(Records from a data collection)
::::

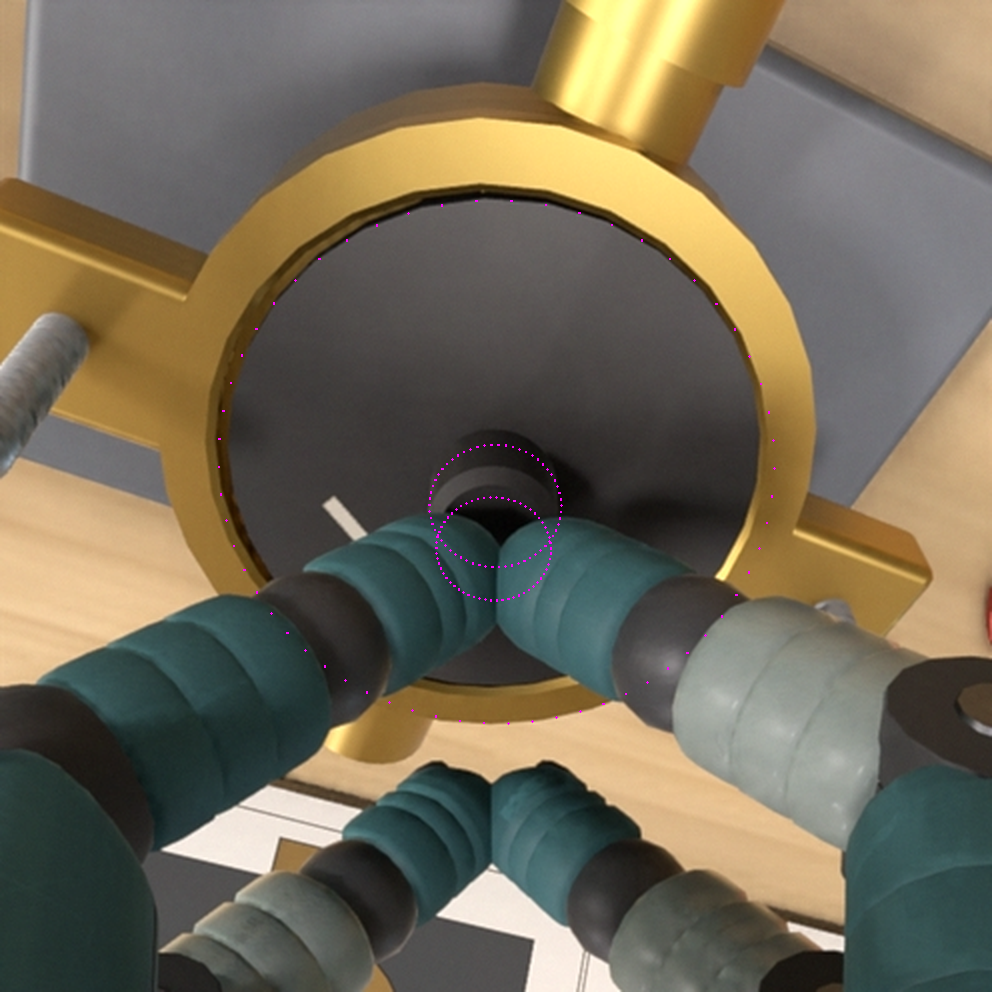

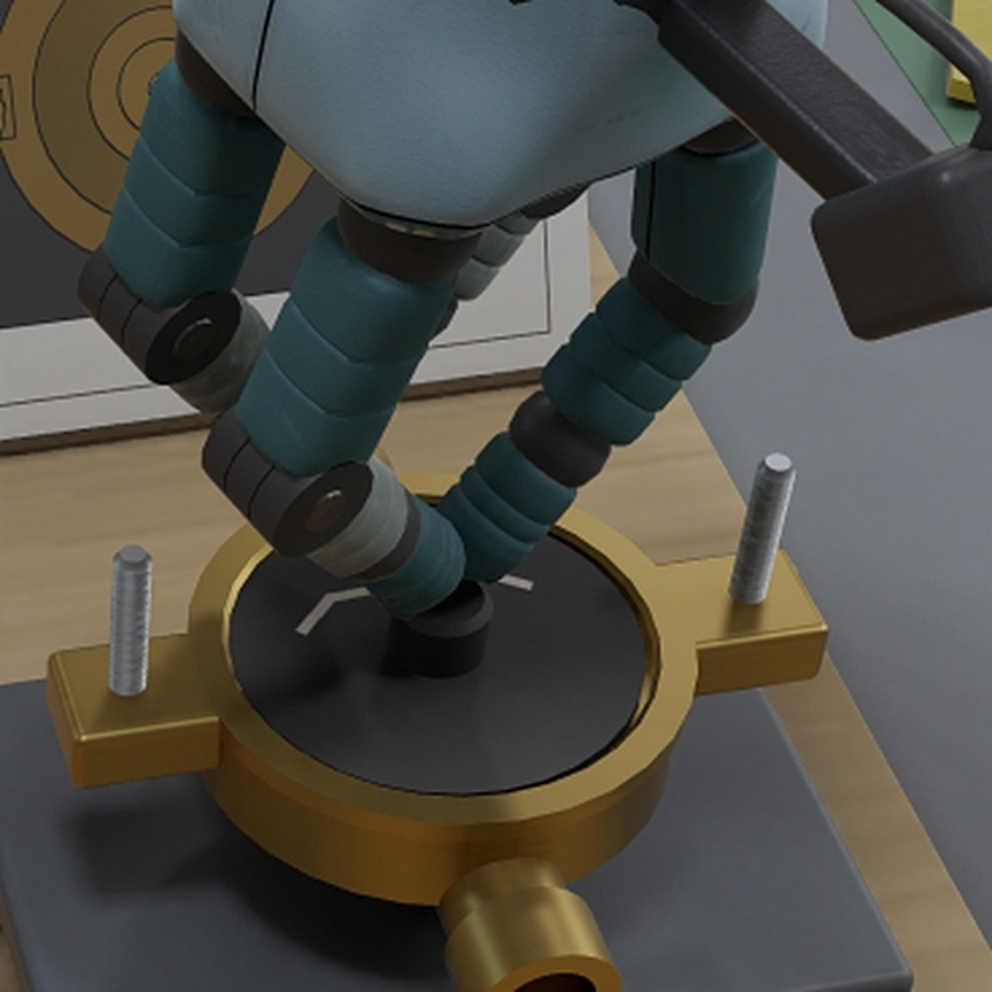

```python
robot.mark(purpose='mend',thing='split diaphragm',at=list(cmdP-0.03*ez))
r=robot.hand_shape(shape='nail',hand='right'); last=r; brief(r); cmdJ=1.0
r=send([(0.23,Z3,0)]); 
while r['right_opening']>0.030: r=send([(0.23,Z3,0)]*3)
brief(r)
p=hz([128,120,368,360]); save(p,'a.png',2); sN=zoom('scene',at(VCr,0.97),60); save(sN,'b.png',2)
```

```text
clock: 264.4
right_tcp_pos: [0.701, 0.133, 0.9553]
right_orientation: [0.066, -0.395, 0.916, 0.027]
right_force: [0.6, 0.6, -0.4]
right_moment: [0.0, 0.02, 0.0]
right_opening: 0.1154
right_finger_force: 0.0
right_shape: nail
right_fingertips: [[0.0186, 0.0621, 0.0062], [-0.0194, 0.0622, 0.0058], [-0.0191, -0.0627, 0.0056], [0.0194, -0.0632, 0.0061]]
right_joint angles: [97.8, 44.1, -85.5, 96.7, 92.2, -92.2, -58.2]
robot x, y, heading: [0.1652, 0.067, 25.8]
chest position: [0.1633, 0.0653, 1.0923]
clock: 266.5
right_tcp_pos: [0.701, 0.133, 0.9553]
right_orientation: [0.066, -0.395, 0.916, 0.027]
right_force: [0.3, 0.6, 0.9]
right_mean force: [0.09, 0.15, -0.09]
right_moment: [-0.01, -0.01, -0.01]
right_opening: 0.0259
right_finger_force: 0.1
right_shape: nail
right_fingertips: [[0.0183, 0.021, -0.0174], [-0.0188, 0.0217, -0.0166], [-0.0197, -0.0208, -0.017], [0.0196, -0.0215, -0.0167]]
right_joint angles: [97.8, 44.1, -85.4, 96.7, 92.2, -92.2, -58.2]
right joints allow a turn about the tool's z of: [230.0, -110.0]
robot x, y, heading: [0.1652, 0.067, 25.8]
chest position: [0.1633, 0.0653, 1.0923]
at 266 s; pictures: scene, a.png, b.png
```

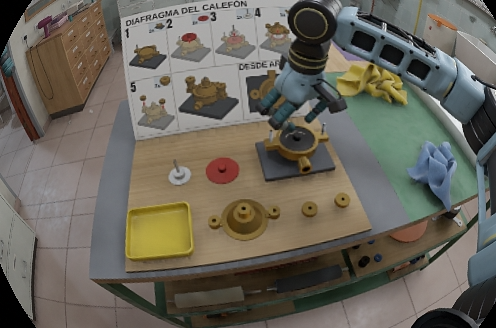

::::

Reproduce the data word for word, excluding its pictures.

```python
robot.mark(purpose='mend',thing='split diaphragm',at=list(cmdP-0.03*ez))
r=robot.hand_shape(shape='nail',hand='right'); last=r; brief(r); cmdJ=1.0
r=send([(0.23,Z3,0)]); 
while r['right_opening']>0.030: r=send([(0.23,Z3,0)]*3)
brief(r)
p=hz([128,120,368,360]); save(p,'a.png',2); sN=zoom('scene',at(VCr,0.97),60); save(sN,'b.png',2)
```

```text
clock: 264.4
right_tcp_pos: [0.701, 0.133, 0.9553]
right_orientation: [0.066, -0.395, 0.916, 0.027]
right_force: [0.6, 0.6, -0.4]
right_moment: [0.0, 0.02, 0.0]
right_opening: 0.1154
right_finger_force: 0.0
right_shape: nail
right_fingertips: [[0.0186, 0.0621, 0.0062], [-0.0194, 0.0622, 0.0058], [-0.0191, -0.0627, 0.0056], [0.0194, -0.0632, 0.0061]]
right_joint angles: [97.8, 44.1, -85.5, 96.7, 92.2, -92.2, -58.2]
robot x, y, heading: [0.1652, 0.067, 25.8]
chest position: [0.1633, 0.0653, 1.0923]
clock: 266.5
right_tcp_pos: [0.701, 0.133, 0.9553]
right_orientation: [0.066, -0.395, 0.916, 0.027]
right_force: [0.3, 0.6, 0.9]
right_mean force: [0.09, 0.15, -0.09]
right_moment: [-0.01, -0.01, -0.01]
right_opening: 0.0259
right_finger_force: 0.1
right_shape: nail
right_fingertips: [[0.0183, 0.021, -0.0174], [-0.0188, 0.0217, -0.0166], [-0.0197, -0.0208, -0.017], [0.0196, -0.0215, -0.0167]]
right_joint angles: [97.8, 44.1, -85.4, 96.7, 92.2, -92.2, -58.2]
right joints allow a turn about the tool's z of: [230.0, -110.0]
robot x, y, heading: [0.1652, 0.067, 25.8]
chest position: [0.1633, 0.0653, 1.0923]
at 266 s; pictures: scene, a.png, b.png
```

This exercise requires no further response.